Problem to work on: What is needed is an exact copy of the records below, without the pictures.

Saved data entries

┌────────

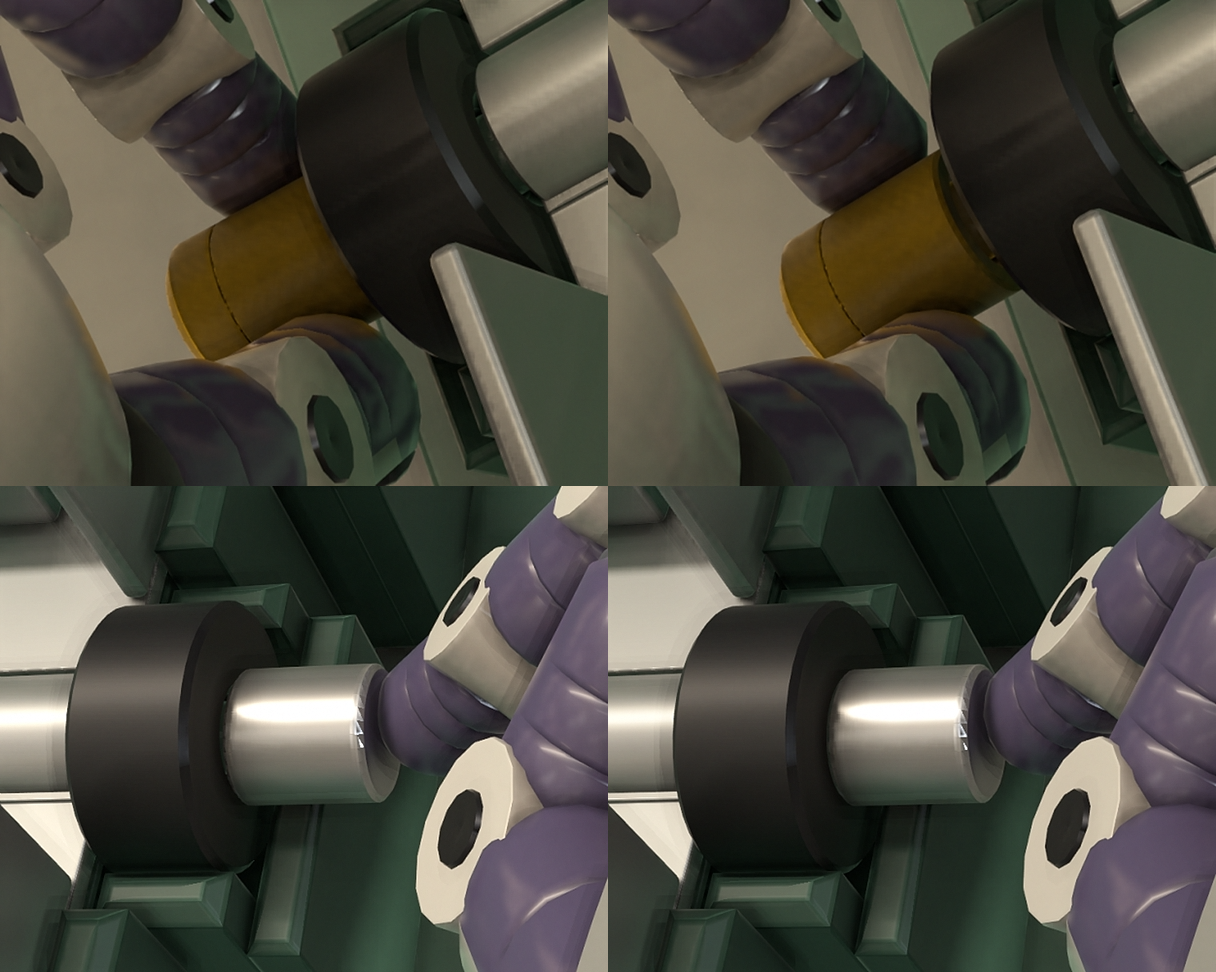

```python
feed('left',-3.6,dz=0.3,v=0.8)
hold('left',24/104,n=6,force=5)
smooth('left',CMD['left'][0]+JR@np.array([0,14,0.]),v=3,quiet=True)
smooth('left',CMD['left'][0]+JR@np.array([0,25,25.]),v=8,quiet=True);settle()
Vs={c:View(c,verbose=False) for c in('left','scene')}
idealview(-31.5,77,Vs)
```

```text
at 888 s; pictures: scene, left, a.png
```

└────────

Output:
```python
feed('left',-3.6,dz=0.3,v=0.8)
hold('left',24/104,n=6,force=5)
smooth('left',CMD['left'][0]+JR@np.array([0,14,0.]),v=3,quiet=True)
smooth('left',CMD['left'][0]+JR@np.array([0,25,25.]),v=8,quiet=True);settle()
Vs={c:View(c,verbose=False) for c in('left','scene')}
idealview(-31.5,77,Vs)
```

```text
at 888 s; pictures: scene, left, a.png
```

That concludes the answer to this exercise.